To further investigate the structural response under external stimuli, a series of variable-pressure powder X-ray diffraction (VP-PXRD) experiments using different gas loadings were performed at 25 °C on compound 3_Eu. The first test consisted in several cycles of vacuum-pressurization (Fig. 4). Upon the first vacuum cycle (red), significant shifts of the diffraction peaks were observed. The initial diffractogram displayed a broad reflection that resolved into three contributions centered at 6.27, 6.19, and 6.10° (2θ). Application of vacuum enhanced the 6.27° reflection at the expense of the lower-angle components, whereas restoring atmospheric pressure (blue) partially recovered their relative intensities, reproducing the high-vacuum data collected for 7_Er. Consistent with other flexible Ln-MOFs, evacuation triggered partial desolvation, and a PXRD-detectable structural rearrangement that can be reversed upon exposure to air was observed, in line with soft-porous-crystal behavior.^37,38 However, the initial pattern was not fully re-established during the experiment, since additional peak splitting at higher angles persisted (e.g., >18° (2θ)). Subsequent pressurization with air up to 1.6 bar (green) irreversibly stabilized the 6.27° reflection, while the lower-angle contributions could no longer be recovered during the experiment. After completing a full vacuum/air-pressure cycle, the diffractogram showed enhanced intensities but no further changes in peak positions, indicating that the vacuum-induced rearrangement had become locked for, at least, P < 2 bar. Following evacuation, subsequent pressurization seems to lock the framework in a metastable configuration, reminiscent of adsorption-driven hysteresis reported for breathing MOFs.^39,40 This behavior is concordant with slow rehydration kinetics occurring in the compound that is associated with its non-porous structure and, thus, expected low gas water capture capacity from ambient moisture and subsequent diffusion of water molecules within the particles.⁴¹

Fig. 4 (a) PXRD patterns of 3_Eu upon consecutive in situ vacuum-pressurization cycles (from bottom to top); (b) amplification of the region 5.8–6.4° (2θ).

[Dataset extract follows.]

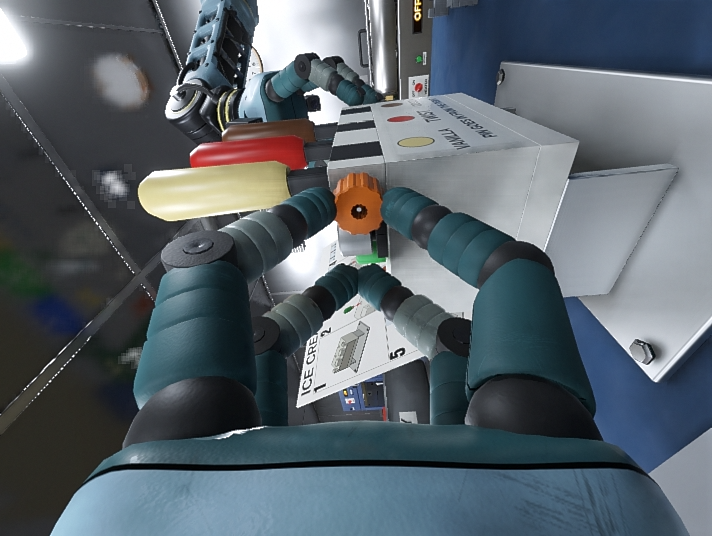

In contrast, in the second test, samples were directly pressurized up to 1.6–1.7 bar with either air or argon, never below 1 bar and without applying vacuum, exhibiting no significant structural modifications compared to the pristine diffractogram (Fig. 5). Only global intensity changes were detected. Hence, vacuum appeared as the main driving force behind the structural rearrangement observed in Fig. 4, whereas moderate compression alone did not promote any phase evolution within the accessible pressure window, which agrees with previous studies where MOF transitions are typically observed under much higher hydrostatic loads.⁴² Whether higher Ar/air pressures would induce further transformations remains uncertain because achieving higher pressures lies beyond the operational limits of the in situ setup.

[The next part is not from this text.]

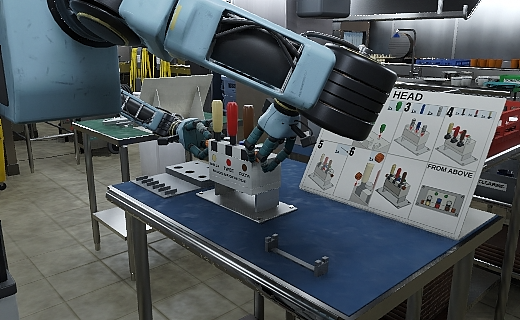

Fig. 5 (a) PXRD patterns of 3_Eu upon consecutive in situ pressurization–depressurization cycles (from bottom to top); (b) amplification of the region 5.8–6.4° (2θ). No peak shifting was observed.

In order to shed some light on this behavior, additional CO₂ pressure experiments were conducted at 10 bar for 16 h on the samples used in the previous experiments. Interestingly, the sample from the first test (vacuum-pressurization) displayed a transient beige/pinkish color to the naked eye immediately after recovering the material from the reactor, although it reverted to its original white appearance within minutes under ambient conditions (Fig. S13). PXRD patterns revealed small yet measurable variations in the main low-angle reflection. For the sample from the first test (vacuum-pressurization; Fig. 6a), the peak shifted from 6.27 to 6.23° (2θ), consistent with a lattice expansion of ∼0.05 Å (interplanar distance, d). Conversely, the sample from the second test (pressurization-depressurization without vacuum, Fig. 6b) showed a shift from 6.21 to 6.23° (2θ), corresponding to a slight contraction of ∼0.03 Å (d). Remarkably, both cases converged to a common equilibrium value of 6.23° (2θ), suggesting that exposure to CO₂ promotes structural relaxation towards a similar metastable configuration regardless of the sample history, in agreement with CO₂-induced breathing observed by in situ PXRD in other flexible MOFs.^43,44 In any case, further PXRD analysis of the aerated sample confirmed the reversibility of the process back to the original compound (Fig. S14). Taken together, these findings reinforce the notion that the framework can explore multiple metastable configurations depending on the applied stimulus, thus supporting its potential as a responsive material for luminescence-based sensing.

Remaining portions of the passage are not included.